Siempre recuerdo que, en 1912, cuando se dictó la ley Sáenz Peña, entraron más de 300.000 inmigrantes en todo el país. Ese era el mundo de lo que yo llamo la Argentina abierta; abierta a la esperanza del progreso y a lo que José Luis Romero llamó “la aventura del ascenso”. El inmigrante o el criollo que iban a la escuela pública no lo hacían con ánimo de permanecer estancados sino de llegar a un nivel superior en su condición de habitantes y, sobre todo, en su condición de ciudadanos cuando culmina todo el esfuerzo de democratización de la Constitución Nacional en 1912. Entonces, los momentos de decadencia están, evidentemente, en el siglo XX. La Argentina había tenido un patrón de progreso muy fuerte que habría que situarlo en los setenta años que transcurren entre la primera presidencia de Mitre, cuando el país está definitivamente unificado, y el golpe de Estado de 1930. Ese es un punto de inflexión que abre curso, aunque no inmediatamente, a un proceso de declinación complementado luego con el golpe de 1943. Eso marcó una declinación muy fuerte en el plano político. La declinación dura el medio siglo al que yo llamo de la crisis de legitimidad, entre 1930 y 1983, cuando se produce la victoria de Alfonsín y la reinstauración de la democracia. Luego vienen décadas que marcan la declinación ya no en el plano político sino en el económico-social. Es la Argentina que empieza a retroceder, que pierde vigencia en el mundo, que no es más la Argentina promesa sino la Argentina de un presente que parece girar en sentido circular y reproduce procesos cíclicos muy conocidos y que terminan haciendo de la argentina una sociedad cada vez más escindida, con más índices de pobreza e indigencia, y que de alguna manera ha quebrado el gran proyecto de la aventura del ascenso dirigido a todos los habitantes.

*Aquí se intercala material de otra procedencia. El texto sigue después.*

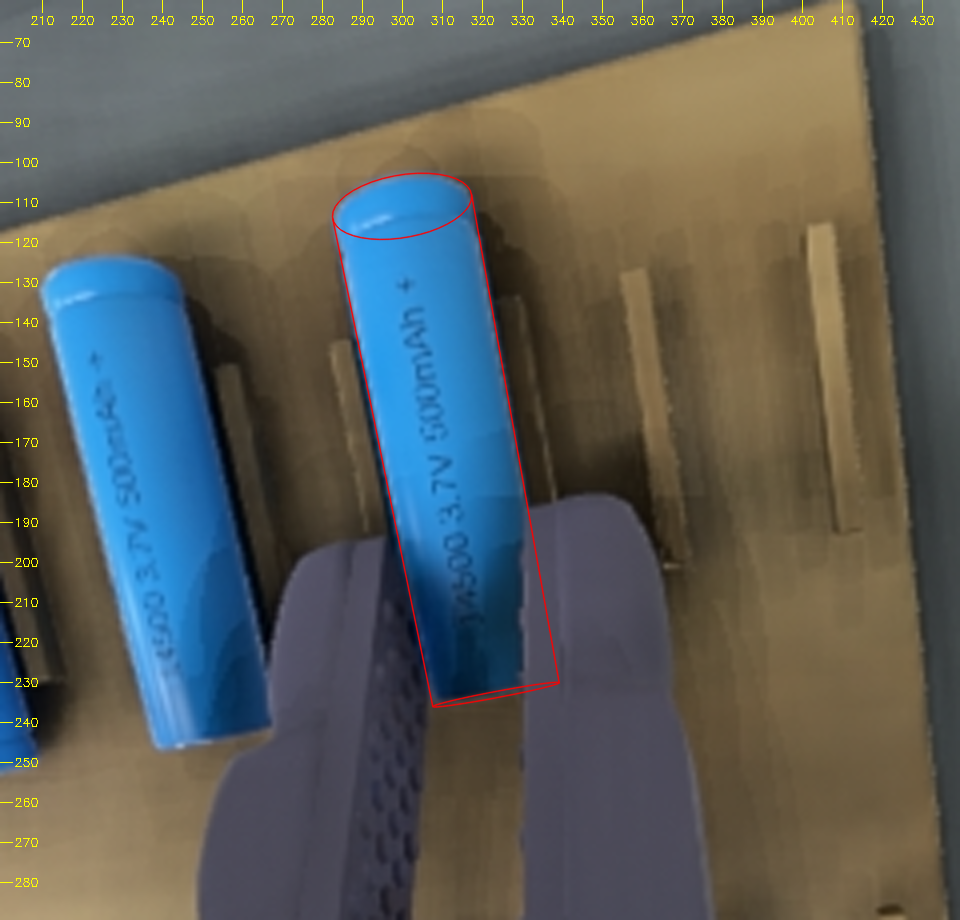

"La única posibilidad de un gobierno de centro democrático es la de volver a pensar un país a mediano y largo plazo, como se hizo en el siglo XIX"
–¿Usted ve posible recuperar un modelo virtuoso de la Argentina? ¿Y cuál sería, en términos históricos, ese modelo deseable?

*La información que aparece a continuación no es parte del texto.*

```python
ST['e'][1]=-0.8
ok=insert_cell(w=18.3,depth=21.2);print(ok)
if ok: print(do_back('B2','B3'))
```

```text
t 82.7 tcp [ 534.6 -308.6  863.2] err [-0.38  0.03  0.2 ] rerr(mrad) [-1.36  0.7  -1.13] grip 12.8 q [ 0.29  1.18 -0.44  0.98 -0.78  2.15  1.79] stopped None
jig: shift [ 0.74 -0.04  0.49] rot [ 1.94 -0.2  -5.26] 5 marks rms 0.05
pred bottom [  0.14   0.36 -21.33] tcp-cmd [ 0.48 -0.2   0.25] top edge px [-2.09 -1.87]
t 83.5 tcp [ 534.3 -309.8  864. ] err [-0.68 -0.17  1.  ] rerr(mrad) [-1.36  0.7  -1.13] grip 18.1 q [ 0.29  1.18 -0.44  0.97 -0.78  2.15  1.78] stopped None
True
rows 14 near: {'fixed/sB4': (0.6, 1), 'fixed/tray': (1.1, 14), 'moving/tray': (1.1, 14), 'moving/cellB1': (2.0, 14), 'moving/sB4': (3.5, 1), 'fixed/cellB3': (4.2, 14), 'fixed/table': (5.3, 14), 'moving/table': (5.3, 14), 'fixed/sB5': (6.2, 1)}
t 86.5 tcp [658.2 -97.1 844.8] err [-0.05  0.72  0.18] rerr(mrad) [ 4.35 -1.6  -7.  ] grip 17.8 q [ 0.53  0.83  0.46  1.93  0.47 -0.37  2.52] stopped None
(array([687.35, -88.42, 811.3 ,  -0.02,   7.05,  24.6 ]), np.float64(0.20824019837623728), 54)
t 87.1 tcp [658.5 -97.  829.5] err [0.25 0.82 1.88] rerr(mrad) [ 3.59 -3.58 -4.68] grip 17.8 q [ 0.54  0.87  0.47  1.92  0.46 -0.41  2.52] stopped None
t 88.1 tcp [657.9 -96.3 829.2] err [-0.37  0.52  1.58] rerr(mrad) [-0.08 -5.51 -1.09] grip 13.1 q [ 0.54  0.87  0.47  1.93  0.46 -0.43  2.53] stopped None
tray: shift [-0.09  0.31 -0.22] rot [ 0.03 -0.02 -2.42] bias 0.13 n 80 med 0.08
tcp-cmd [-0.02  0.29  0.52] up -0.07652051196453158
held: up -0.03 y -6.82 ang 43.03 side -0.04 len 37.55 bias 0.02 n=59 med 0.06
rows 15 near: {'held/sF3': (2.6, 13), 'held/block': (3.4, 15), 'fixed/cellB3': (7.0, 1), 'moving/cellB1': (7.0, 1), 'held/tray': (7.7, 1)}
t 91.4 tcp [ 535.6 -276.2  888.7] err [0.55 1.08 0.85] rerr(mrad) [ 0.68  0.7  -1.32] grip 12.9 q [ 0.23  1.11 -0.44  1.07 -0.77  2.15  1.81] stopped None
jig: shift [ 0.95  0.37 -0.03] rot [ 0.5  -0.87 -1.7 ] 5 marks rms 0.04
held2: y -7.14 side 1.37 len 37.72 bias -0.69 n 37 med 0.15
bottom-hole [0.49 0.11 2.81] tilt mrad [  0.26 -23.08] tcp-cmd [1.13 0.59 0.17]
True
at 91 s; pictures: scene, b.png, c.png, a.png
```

–El modelo deseable es el que conjuga libertades civiles, niveles de integración social razonables y una economía pujante y en crecimiento. Pero es un modelo que está seriamente cuestionado por dos nuevos procesos que son muy significativos: el primero es la mutación científico-tecnológica, que está transformando ciertas pautas civilizatorias. Si uno revisa la historia de la Revolución Industrial ve que, cuando se producen estos impactos tecnológicos, siempre hay desajustes muy profundos en el plano social. Eso es lo que vieron en la primera revolución industrial los primeros pensadores socialistas y liberales; lo que vio un John Stuart Mill y lo que vio un Karl Marx. El otro fenómeno es la peligrosa fragmentación de la democracia de partidos, con un doble proceso muy curioso: por un lado, la fragmentación, y por otro, la polarización. Es lo que se advierte en este momento en la democracia más importante del mundo, que es la de Estados Unidos, donde hubo un proceso, en mi opinión nefasto, protagonizado por el expresidente Donald Trump y que provocó muy serios cuestionamientos sobre la legitimidad de origen de la democracia. Yo recuerdo haber escrito en la nacion, cuando cayó el Muro de Berlín, algo así como “el totalitarismo ha muerto; larga vida a la autocracia”. Y es lo que, efectivamente, está pasando ahora en el mundo: la autocracia que asciende en un modelo de régimen de partido único, como el caso de China, o la autocracia que asciende a través de una convergencia de estructuras tradicionales, como ocurre en Rusia, donde vemos el poder de un autócrata unido al ejército y a la iglesia como mecanismo de legitimación. Todo esto crea un contexto internacional novedoso y muy preocupante, que se suma al problema interno de la Argentina, que es muy grave.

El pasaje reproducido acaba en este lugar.